Противоположный способ изображения в той же сфере отвлекается, с одной стороны, от внешних мук тела, а с другой — от отрицательной направленности против в себе и для себя правомерного в земной действительности, получая и в отношении содержания и в отношении формы почву, более соответствующую идеальному искусству. Этой почвой является исправление внутреннего мира, которое теперь выражается в его духовном страдании, в обращении души. Благодаря этому здесь, во-первых, исчезают жестокие и отвратительные истязания тела; во-вторых, варварская душевная религиозность уже не восстает против нравственной человечности, чтобы в абстракции чисто интеллектуального удовлетворения насильственно попирать всякое другое наслаждение в боли абсолютного отречения. Она восстает только против того, что на самом деле является греховным, преступным и дурным в человеческой природе.
Существует великая уверенность, что вера, эта внутренняя направленность духа на бога, способна превратить совершенное деяние в нечто чуждое субъекту даже в том случае, когда оно представляет грех и преступление, — что вера может превратить его в несовершившееся, смыть его. Это отступление от злого, абсолютно отрицательного, действительно осуществляющееся в субъекте, после того как субъективная воля и дух отвергли и уничтожили себя как злое начало, которым они были раньше, — это возвращение к положительному, укрепляющееся теперь внутри себя как подлинно действительное, вопреки прежнему греховному существованию, — есть истинно бесконечная сила религиозной любви, присутствие и действительность абсолютного духа в самом субъекте.
Чувство силы, стойкость собственного духа, побеждающего зло благодаря богу, к которому он обращается, и осознающего свое единство с ним, ибо он опосредствует себя с богом, — это чувство доставляет удовлетворение и блаженство. Оно заключается в том, что хотя бог созерцается как абсолютно иное, чем грехи бренной жизни, однако я знаю, что это бесконечное тождественно со мною как субъектом, что я ношу в себе это самосознание бога как мое «я», мое самосознание, и что это столь же достоверно, как достоверен я для самого себя. Это обращение происходит во внутреннем мире и принадлежит скорее религии, чем искусству. Однако так как это обращение совершает по преимуществу душа, которая может проявляться во внешнем элементе, то даже изобразительное искусство, в частности живопись, получает право довести до нашего созерцания подобное обращение. Но если она полностью изобразит весь процесс, заключенный в такого рода историях, то здесь снова может появиться элемент безобразного, потому что в этом случае должно быть изображено преступное я отвратительное, как, например, в рассказе о блудном сыне. Поэтому живописец выиграет, если сосредоточит обращение только в одном образе, не описывая подробно преступлений.

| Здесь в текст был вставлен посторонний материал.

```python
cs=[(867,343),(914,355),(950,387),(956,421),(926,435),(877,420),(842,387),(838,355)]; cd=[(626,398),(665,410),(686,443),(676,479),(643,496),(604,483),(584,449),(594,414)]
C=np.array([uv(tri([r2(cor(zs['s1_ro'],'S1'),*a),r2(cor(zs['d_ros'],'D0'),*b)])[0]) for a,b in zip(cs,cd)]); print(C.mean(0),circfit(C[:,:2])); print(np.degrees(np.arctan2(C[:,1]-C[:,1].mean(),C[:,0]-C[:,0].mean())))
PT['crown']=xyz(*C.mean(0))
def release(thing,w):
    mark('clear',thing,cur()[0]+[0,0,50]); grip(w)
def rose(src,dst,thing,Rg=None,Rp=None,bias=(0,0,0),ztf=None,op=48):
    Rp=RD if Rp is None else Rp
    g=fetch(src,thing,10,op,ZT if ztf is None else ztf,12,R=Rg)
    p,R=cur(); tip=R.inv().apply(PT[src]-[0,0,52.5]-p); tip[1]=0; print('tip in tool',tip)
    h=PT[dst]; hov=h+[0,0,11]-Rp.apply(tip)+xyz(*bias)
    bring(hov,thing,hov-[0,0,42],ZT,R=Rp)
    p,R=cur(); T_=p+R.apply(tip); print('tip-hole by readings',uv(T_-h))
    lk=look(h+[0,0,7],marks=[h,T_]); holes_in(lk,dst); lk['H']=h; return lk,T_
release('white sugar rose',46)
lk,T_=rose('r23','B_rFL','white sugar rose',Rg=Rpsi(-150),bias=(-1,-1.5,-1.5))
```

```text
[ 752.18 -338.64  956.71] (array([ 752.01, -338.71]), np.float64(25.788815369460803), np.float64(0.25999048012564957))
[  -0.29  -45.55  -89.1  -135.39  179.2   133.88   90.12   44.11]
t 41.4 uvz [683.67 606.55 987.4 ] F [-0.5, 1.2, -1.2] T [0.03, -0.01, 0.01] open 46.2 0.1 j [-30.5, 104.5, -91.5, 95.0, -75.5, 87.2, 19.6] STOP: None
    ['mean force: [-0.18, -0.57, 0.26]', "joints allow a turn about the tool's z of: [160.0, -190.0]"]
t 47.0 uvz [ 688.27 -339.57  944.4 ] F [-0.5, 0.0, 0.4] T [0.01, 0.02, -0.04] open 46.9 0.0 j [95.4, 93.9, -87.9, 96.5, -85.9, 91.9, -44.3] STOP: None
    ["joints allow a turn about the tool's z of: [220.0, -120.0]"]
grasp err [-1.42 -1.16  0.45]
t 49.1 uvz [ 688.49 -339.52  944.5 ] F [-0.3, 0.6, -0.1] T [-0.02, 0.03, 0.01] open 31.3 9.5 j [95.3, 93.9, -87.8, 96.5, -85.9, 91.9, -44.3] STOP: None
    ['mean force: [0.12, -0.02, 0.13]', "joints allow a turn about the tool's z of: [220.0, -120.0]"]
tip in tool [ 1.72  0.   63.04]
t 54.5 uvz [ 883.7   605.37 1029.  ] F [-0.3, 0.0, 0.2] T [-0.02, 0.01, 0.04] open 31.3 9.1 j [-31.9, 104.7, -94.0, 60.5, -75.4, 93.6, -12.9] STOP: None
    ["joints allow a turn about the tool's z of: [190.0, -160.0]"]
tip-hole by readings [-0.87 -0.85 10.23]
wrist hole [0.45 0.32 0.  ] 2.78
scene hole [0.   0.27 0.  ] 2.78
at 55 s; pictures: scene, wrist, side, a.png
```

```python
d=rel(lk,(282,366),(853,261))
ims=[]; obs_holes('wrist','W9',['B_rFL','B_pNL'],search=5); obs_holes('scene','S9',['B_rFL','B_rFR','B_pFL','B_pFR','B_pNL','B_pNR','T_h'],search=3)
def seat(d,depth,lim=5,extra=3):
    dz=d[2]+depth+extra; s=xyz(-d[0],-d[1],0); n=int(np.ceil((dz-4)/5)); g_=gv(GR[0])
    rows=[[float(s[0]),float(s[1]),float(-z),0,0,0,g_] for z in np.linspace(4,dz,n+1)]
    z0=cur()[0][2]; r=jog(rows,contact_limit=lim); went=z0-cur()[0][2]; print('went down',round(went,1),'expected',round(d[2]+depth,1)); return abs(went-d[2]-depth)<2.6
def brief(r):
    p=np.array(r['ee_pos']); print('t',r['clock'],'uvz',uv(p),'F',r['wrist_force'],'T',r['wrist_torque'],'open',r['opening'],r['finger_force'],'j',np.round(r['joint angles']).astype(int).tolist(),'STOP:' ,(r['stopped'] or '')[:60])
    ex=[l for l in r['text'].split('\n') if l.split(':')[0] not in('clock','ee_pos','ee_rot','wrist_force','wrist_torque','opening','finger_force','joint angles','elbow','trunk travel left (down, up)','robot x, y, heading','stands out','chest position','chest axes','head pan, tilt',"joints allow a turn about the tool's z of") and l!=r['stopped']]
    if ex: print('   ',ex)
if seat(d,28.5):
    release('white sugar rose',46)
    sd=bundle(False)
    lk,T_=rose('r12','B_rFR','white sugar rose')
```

Такова Мария Магдалина, которая должна быть причислена к прекраснейшим образам религиозного круга. Особенно превосходно и в соответствии с требованиями искусства она изображалась итальянскими художниками. Она и внешне и внутренне является прекрасной грешницей, в которой грех столь же привлекателен, как и обращение. Однако в таких случаях ни грех, ни святость не очень-то принимаются всерьез; ей было много прощено, потому что она много любила; прощено ради ее любви и красоты. Трогательность этого сюжета в том, что он все же делает эту любовь предметом угрызения совести, что чувствительность, душевная красота Марии заставляет ее проливать слезы печали. Ее заблуждение не в том, что она так много любила; ее прекрасное, трогательное заблуждение состоит в том, что она считает себя грешницей, тогда как ее полная чувства красота вызывает лишь представление, что она была в своей любви душевно благородна и глубока.